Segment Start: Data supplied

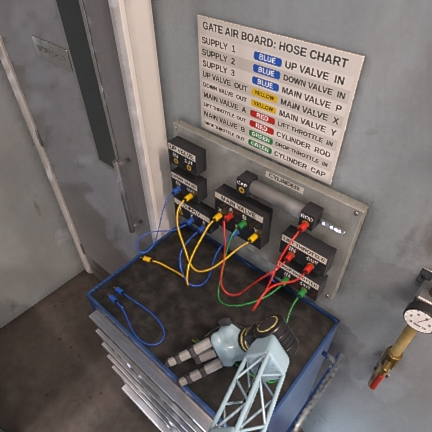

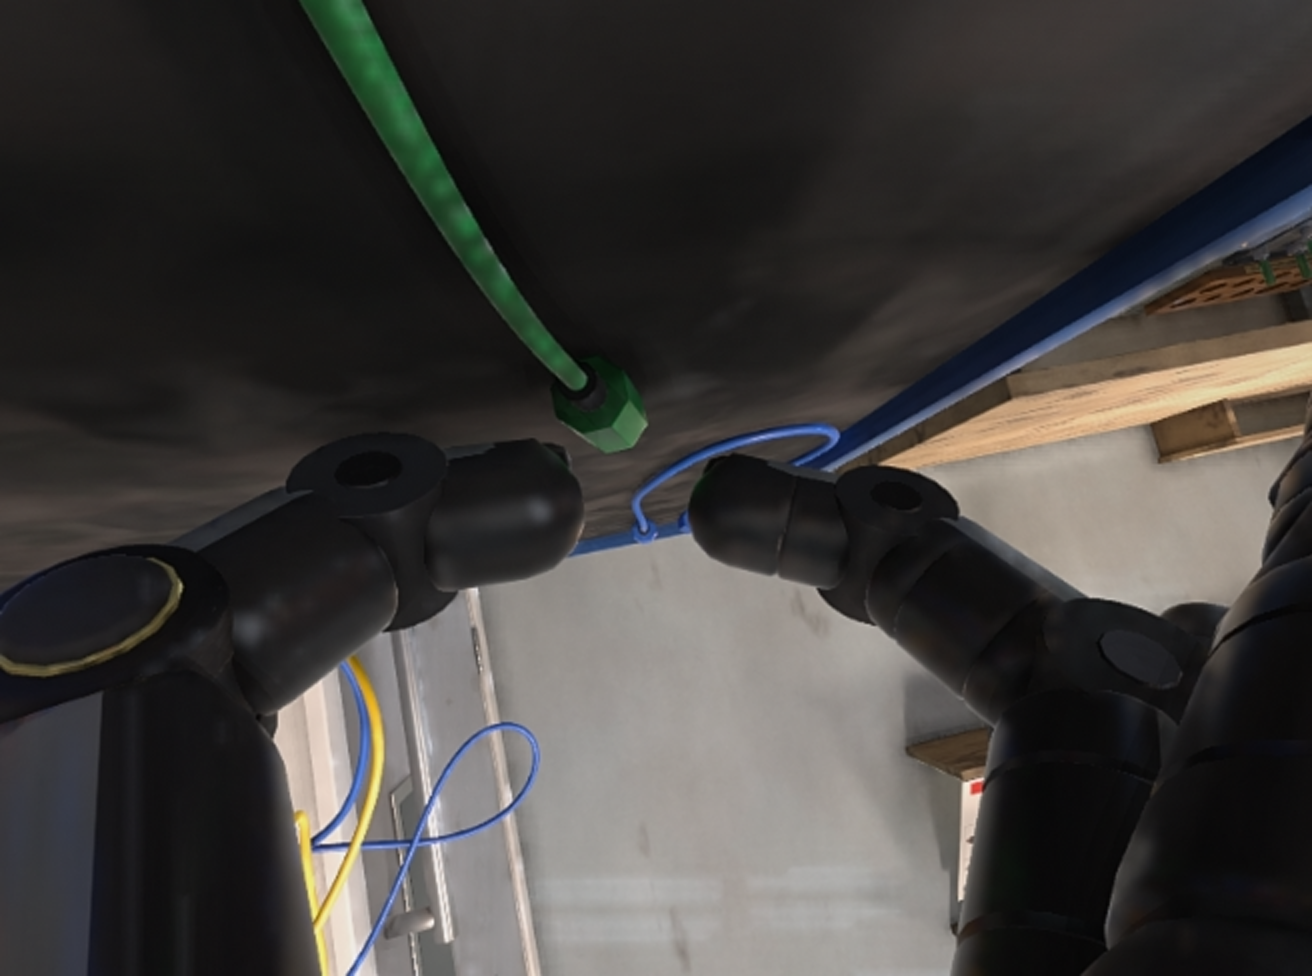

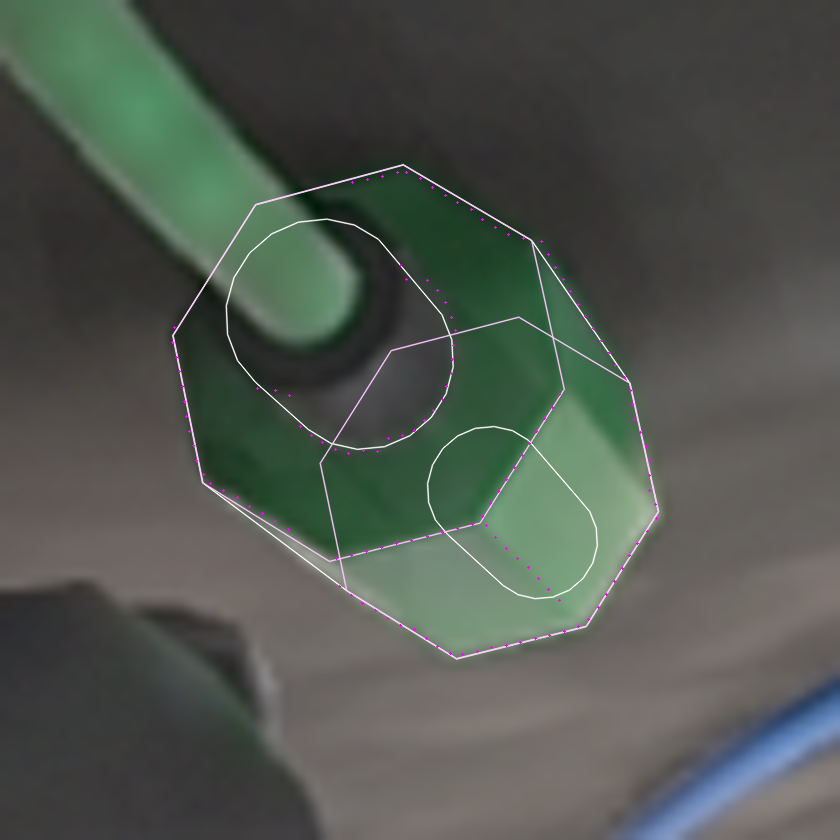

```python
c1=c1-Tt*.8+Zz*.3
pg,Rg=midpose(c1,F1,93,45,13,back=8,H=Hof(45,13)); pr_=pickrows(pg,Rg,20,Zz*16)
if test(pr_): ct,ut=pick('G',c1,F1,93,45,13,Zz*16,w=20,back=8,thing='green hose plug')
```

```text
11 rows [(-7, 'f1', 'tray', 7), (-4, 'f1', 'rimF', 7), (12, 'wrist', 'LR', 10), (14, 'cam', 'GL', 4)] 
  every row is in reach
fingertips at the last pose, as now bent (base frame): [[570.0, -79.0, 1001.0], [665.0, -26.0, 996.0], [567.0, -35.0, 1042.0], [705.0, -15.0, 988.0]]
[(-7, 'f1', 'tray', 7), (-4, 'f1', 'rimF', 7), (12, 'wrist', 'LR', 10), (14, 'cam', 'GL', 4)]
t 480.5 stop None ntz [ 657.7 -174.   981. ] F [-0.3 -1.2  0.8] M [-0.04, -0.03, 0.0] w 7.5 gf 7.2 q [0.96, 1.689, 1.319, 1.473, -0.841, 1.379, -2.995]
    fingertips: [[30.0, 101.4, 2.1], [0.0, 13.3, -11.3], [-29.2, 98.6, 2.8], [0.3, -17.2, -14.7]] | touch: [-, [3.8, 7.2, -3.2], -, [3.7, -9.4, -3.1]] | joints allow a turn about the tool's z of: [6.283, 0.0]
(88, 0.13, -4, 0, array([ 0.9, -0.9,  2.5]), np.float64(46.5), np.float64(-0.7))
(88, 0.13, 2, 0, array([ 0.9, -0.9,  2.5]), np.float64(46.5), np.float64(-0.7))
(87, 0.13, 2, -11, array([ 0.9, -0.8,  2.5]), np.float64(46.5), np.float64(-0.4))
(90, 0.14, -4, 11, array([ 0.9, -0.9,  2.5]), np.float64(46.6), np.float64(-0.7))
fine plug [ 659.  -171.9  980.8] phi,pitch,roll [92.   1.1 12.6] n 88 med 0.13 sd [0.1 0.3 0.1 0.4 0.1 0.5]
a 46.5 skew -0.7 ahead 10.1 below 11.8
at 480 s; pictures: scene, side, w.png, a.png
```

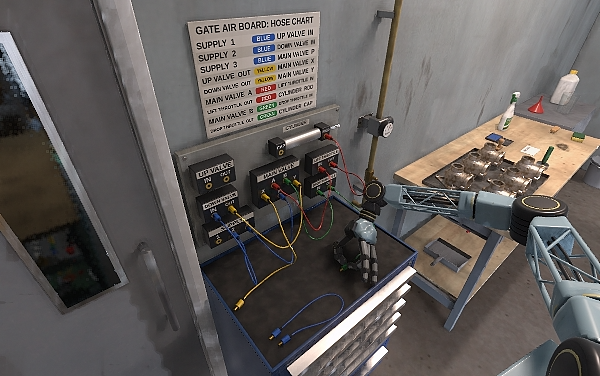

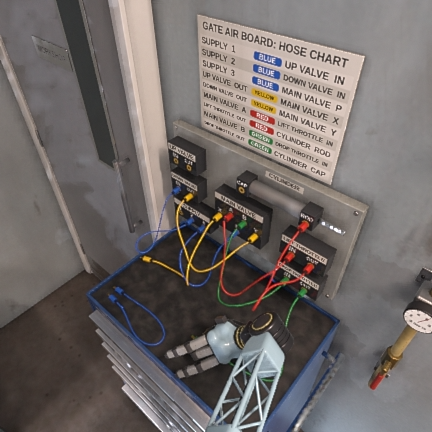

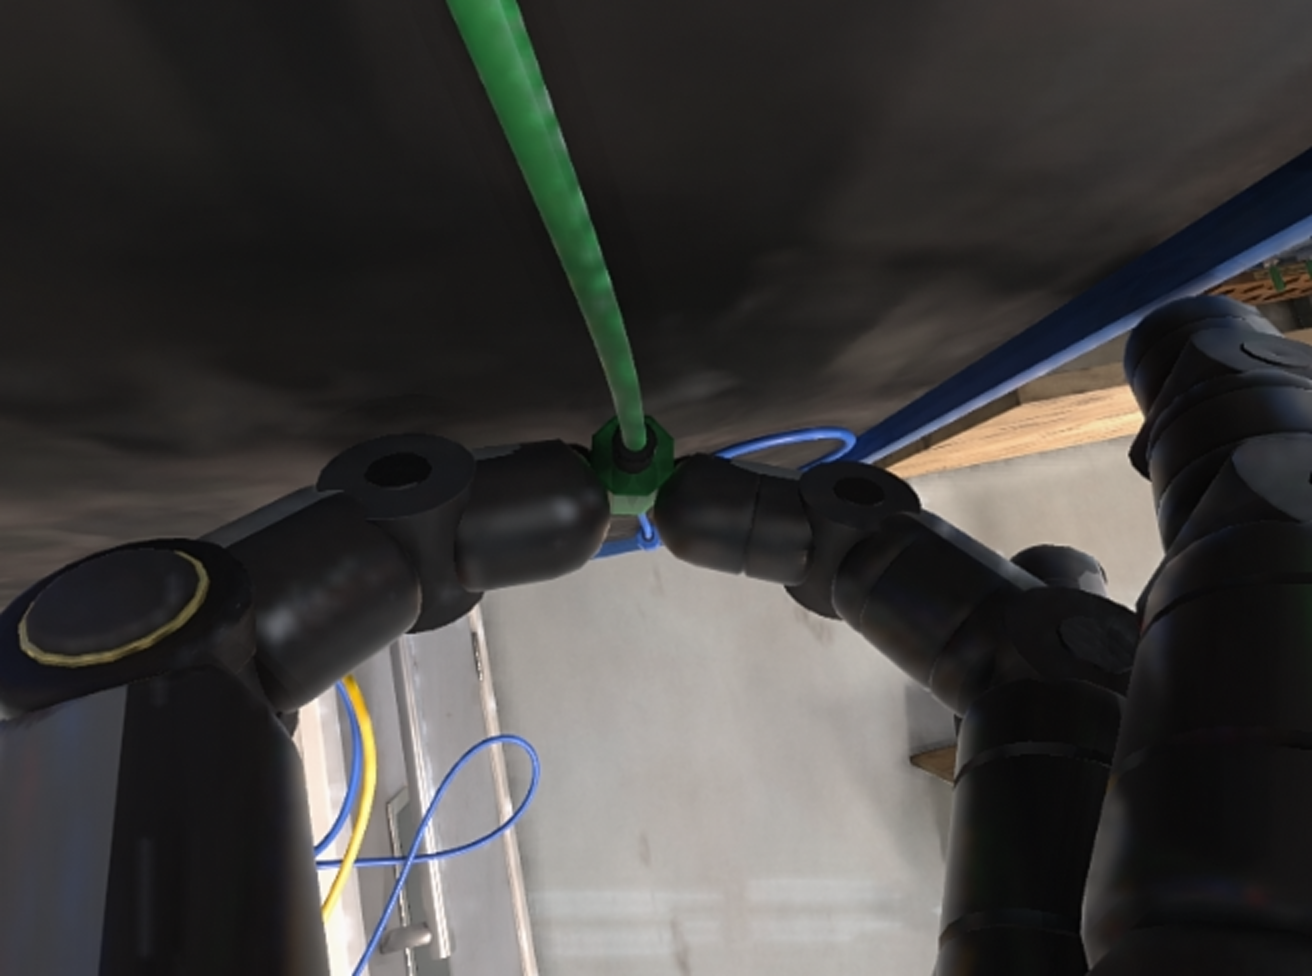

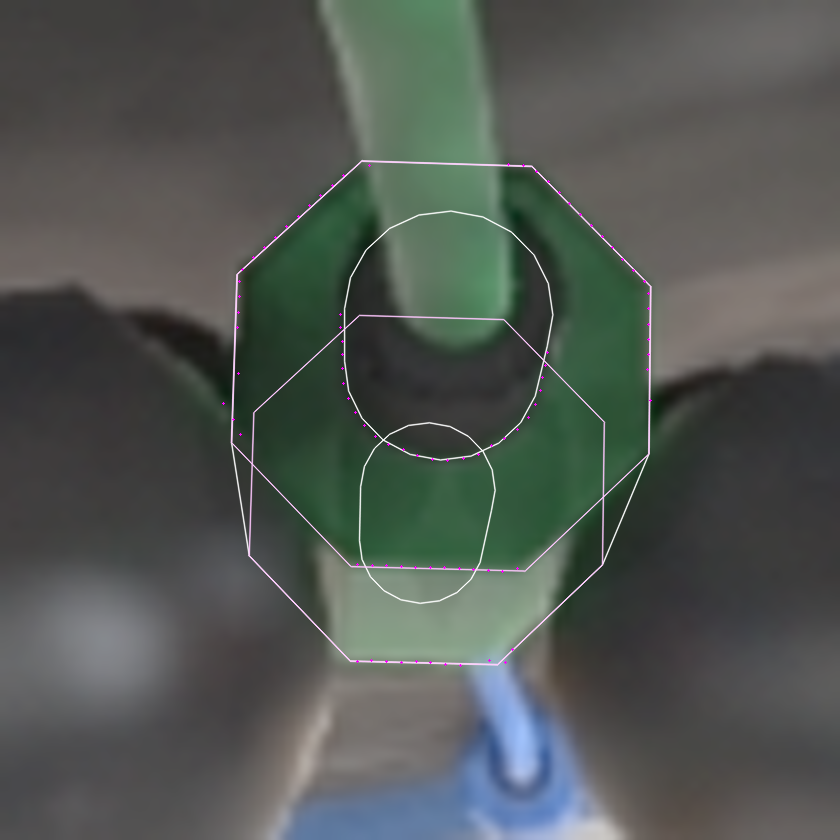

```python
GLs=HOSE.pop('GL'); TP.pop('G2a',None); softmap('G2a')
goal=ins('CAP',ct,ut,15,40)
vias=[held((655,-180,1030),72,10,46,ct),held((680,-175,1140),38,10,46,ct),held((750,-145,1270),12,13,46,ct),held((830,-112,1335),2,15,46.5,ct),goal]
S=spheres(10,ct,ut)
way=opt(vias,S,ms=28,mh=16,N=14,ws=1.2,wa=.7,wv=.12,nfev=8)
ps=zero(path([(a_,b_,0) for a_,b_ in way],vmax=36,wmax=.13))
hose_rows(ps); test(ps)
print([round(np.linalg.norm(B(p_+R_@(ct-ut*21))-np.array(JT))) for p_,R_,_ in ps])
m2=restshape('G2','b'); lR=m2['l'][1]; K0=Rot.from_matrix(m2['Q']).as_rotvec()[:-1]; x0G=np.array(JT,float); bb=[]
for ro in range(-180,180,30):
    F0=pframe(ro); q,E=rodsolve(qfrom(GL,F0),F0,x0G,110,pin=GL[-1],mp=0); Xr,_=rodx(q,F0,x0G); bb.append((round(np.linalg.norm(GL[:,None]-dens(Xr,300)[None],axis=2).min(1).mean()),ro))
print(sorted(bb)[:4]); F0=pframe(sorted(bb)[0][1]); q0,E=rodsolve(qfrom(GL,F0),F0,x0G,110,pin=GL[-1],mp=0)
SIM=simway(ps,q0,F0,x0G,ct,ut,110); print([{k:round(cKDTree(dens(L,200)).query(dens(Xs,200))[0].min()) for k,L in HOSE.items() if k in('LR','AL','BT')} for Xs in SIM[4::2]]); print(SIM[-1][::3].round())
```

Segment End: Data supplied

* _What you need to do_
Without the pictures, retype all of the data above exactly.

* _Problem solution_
```python
c1=c1-Tt*.8+Zz*.3
pg,Rg=midpose(c1,F1,93,45,13,back=8,H=Hof(45,13)); pr_=pickrows(pg,Rg,20,Zz*16)
if test(pr_): ct,ut=pick('G',c1,F1,93,45,13,Zz*16,w=20,back=8,thing='green hose plug')
```

```text
11 rows [(-7, 'f1', 'tray', 7), (-4, 'f1', 'rimF', 7), (12, 'wrist', 'LR', 10), (14, 'cam', 'GL', 4)] 
  every row is in reach
fingertips at the last pose, as now bent (base frame): [[570.0, -79.0, 1001.0], [665.0, -26.0, 996.0], [567.0, -35.0, 1042.0], [705.0, -15.0, 988.0]]
[(-7, 'f1', 'tray', 7), (-4, 'f1', 'rimF', 7), (12, 'wrist', 'LR', 10), (14, 'cam', 'GL', 4)]
t 480.5 stop None ntz [ 657.7 -174.   981. ] F [-0.3 -1.2  0.8] M [-0.04, -0.03, 0.0] w 7.5 gf 7.2 q [0.96, 1.689, 1.319, 1.473, -0.841, 1.379, -2.995]
    fingertips: [[30.0, 101.4, 2.1], [0.0, 13.3, -11.3], [-29.2, 98.6, 2.8], [0.3, -17.2, -14.7]] | touch: [-, [3.8, 7.2, -3.2], -, [3.7, -9.4, -3.1]] | joints allow a turn about the tool's z of: [6.283, 0.0]
(88, 0.13, -4, 0, array([ 0.9, -0.9,  2.5]), np.float64(46.5), np.float64(-0.7))
(88, 0.13, 2, 0, array([ 0.9, -0.9,  2.5]), np.float64(46.5), np.float64(-0.7))
(87, 0.13, 2, -11, array([ 0.9, -0.8,  2.5]), np.float64(46.5), np.float64(-0.4))
(90, 0.14, -4, 11, array([ 0.9, -0.9,  2.5]), np.float64(46.6), np.float64(-0.7))
fine plug [ 659.  -171.9  980.8] phi,pitch,roll [92.   1.1 12.6] n 88 med 0.13 sd [0.1 0.3 0.1 0.4 0.1 0.5]
a 46.5 skew -0.7 ahead 10.1 below 11.8
at 480 s; pictures: scene, side, w.png, a.png
```





```python
GLs=HOSE.pop('GL'); TP.pop('G2a',None); softmap('G2a')
goal=ins('CAP',ct,ut,15,40)
vias=[held((655,-180,1030),72,10,46,ct),held((680,-175,1140),38,10,46,ct),held((750,-145,1270),12,13,46,ct),held((830,-112,1335),2,15,46.5,ct),goal]
S=spheres(10,ct,ut)
way=opt(vias,S,ms=28,mh=16,N=14,ws=1.2,wa=.7,wv=.12,nfev=8)
ps=zero(path([(a_,b_,0) for a_,b_ in way],vmax=36,wmax=.13))
hose_rows(ps); test(ps)
print([round(np.linalg.norm(B(p_+R_@(ct-ut*21))-np.array(JT))) for p_,R_,_ in ps])
m2=restshape('G2','b'); lR=m2['l'][1]; K0=Rot.from_matrix(m2['Q']).as_rotvec()[:-1]; x0G=np.array(JT,float); bb=[]
for ro in range(-180,180,30):
    F0=pframe(ro); q,E=rodsolve(qfrom(GL,F0),F0,x0G,110,pin=GL[-1],mp=0); Xr,_=rodx(q,F0,x0G); bb.append((round(np.linalg.norm(GL[:,None]-dens(Xr,300)[None],axis=2).min(1).mean()),ro))
print(sorted(bb)[:4]); F0=pframe(sorted(bb)[0][1]); q0,E=rodsolve(qfrom(GL,F0),F0,x0G,110,pin=GL[-1],mp=0)
SIM=simway(ps,q0,F0,x0G,ct,ut,110); print([{k:round(cKDTree(dens(L,200)).query(dens(Xs,200))[0].min()) for k,L in HOSE.items() if k in('LR','AL','BT')} for Xs in SIM[4::2]]); print(SIM[-1][::3].round())
```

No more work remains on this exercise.